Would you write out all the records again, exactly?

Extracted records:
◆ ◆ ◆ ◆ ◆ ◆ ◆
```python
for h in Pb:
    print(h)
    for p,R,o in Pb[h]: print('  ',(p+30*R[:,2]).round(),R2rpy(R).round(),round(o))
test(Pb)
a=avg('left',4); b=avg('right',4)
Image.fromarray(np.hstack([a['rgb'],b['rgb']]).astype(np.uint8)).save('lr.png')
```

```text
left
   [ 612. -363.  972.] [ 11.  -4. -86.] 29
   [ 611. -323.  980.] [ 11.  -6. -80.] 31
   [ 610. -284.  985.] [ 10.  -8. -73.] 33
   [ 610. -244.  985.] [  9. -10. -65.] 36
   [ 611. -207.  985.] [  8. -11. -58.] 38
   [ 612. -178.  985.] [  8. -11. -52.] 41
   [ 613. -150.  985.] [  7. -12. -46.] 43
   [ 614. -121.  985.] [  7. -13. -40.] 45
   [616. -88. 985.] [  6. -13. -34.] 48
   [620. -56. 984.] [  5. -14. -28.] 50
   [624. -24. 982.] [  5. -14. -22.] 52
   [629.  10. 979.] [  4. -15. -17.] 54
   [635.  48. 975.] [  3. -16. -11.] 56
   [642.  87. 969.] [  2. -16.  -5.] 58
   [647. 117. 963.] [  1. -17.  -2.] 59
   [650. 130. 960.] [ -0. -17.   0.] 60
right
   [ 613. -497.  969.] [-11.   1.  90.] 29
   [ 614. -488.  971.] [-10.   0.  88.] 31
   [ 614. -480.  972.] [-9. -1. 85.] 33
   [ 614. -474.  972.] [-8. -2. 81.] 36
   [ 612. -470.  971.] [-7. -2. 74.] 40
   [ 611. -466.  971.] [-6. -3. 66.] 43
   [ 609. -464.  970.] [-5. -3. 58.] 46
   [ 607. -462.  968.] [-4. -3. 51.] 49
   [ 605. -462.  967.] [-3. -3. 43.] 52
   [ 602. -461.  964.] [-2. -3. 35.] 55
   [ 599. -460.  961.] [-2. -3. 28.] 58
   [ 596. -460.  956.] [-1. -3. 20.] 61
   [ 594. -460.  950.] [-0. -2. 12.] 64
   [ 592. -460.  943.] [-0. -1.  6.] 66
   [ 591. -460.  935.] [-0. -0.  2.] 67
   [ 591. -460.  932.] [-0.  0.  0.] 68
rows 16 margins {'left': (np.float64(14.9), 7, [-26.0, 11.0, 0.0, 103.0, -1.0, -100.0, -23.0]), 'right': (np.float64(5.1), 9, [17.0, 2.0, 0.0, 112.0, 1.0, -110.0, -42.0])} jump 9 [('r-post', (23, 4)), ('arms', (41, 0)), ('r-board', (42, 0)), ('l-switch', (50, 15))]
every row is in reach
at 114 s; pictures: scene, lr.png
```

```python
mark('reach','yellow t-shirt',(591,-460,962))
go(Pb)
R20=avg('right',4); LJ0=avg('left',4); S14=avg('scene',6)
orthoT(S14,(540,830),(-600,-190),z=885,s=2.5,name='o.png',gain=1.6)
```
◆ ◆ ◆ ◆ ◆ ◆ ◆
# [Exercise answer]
```python
for h in Pb:
    print(h)
    for p,R,o in Pb[h]: print('  ',(p+30*R[:,2]).round(),R2rpy(R).round(),round(o))
test(Pb)
a=avg('left',4); b=avg('right',4)
Image.fromarray(np.hstack([a['rgb'],b['rgb']]).astype(np.uint8)).save('lr.png')
```

```text
left
   [ 612. -363.  972.] [ 11.  -4. -86.] 29
   [ 611. -323.  980.] [ 11.  -6. -80.] 31
   [ 610. -284.  985.] [ 10.  -8. -73.] 33
   [ 610. -244.  985.] [  9. -10. -65.] 36
   [ 611. -207.  985.] [  8. -11. -58.] 38
   [ 612. -178.  985.] [  8. -11. -52.] 41
   [ 613. -150.  985.] [  7. -12. -46.] 43
   [ 614. -121.  985.] [  7. -13. -40.] 45
   [616. -88. 985.] [  6. -13. -34.] 48
   [620. -56. 984.] [  5. -14. -28.] 50
   [624. -24. 982.] [  5. -14. -22.] 52
   [629.  10. 979.] [  4. -15. -17.] 54
   [635.  48. 975.] [  3. -16. -11.] 56
   [642.  87. 969.] [  2. -16.  -5.] 58
   [647. 117. 963.] [  1. -17.  -2.] 59
   [650. 130. 960.] [ -0. -17.   0.] 60
right
   [ 613. -497.  969.] [-11.   1.  90.] 29
   [ 614. -488.  971.] [-10.   0.  88.] 31
   [ 614. -480.  972.] [-9. -1. 85.] 33
   [ 614. -474.  972.] [-8. -2. 81.] 36
   [ 612. -470.  971.] [-7. -2. 74.] 40
   [ 611. -466.  971.] [-6. -3. 66.] 43
   [ 609. -464.  970.] [-5. -3. 58.] 46
   [ 607. -462.  968.] [-4. -3. 51.] 49
   [ 605. -462.  967.] [-3. -3. 43.] 52
   [ 602. -461.  964.] [-2. -3. 35.] 55
   [ 599. -460.  961.] [-2. -3. 28.] 58
   [ 596. -460.  956.] [-1. -3. 20.] 61
   [ 594. -460.  950.] [-0. -2. 12.] 64
   [ 592. -460.  943.] [-0. -1.  6.] 66
   [ 591. -460.  935.] [-0. -0.  2.] 67
   [ 591. -460.  932.] [-0.  0.  0.] 68
rows 16 margins {'left': (np.float64(14.9), 7, [-26.0, 11.0, 0.0, 103.0, -1.0, -100.0, -23.0]), 'right': (np.float64(5.1), 9, [17.0, 2.0, 0.0, 112.0, 1.0, -110.0, -42.0])} jump 9 [('r-post', (23, 4)), ('arms', (41, 0)), ('r-board', (42, 0)), ('l-switch', (50, 15))]
every row is in reach
at 114 s; pictures: scene, lr.png
```

```python
mark('reach','yellow t-shirt',(591,-460,962))
go(Pb)
R20=avg('right',4); LJ0=avg('left',4); S14=avg('scene',6)
orthoT(S14,(540,830),(-600,-190),z=885,s=2.5,name='o.png',gain=1.6)
```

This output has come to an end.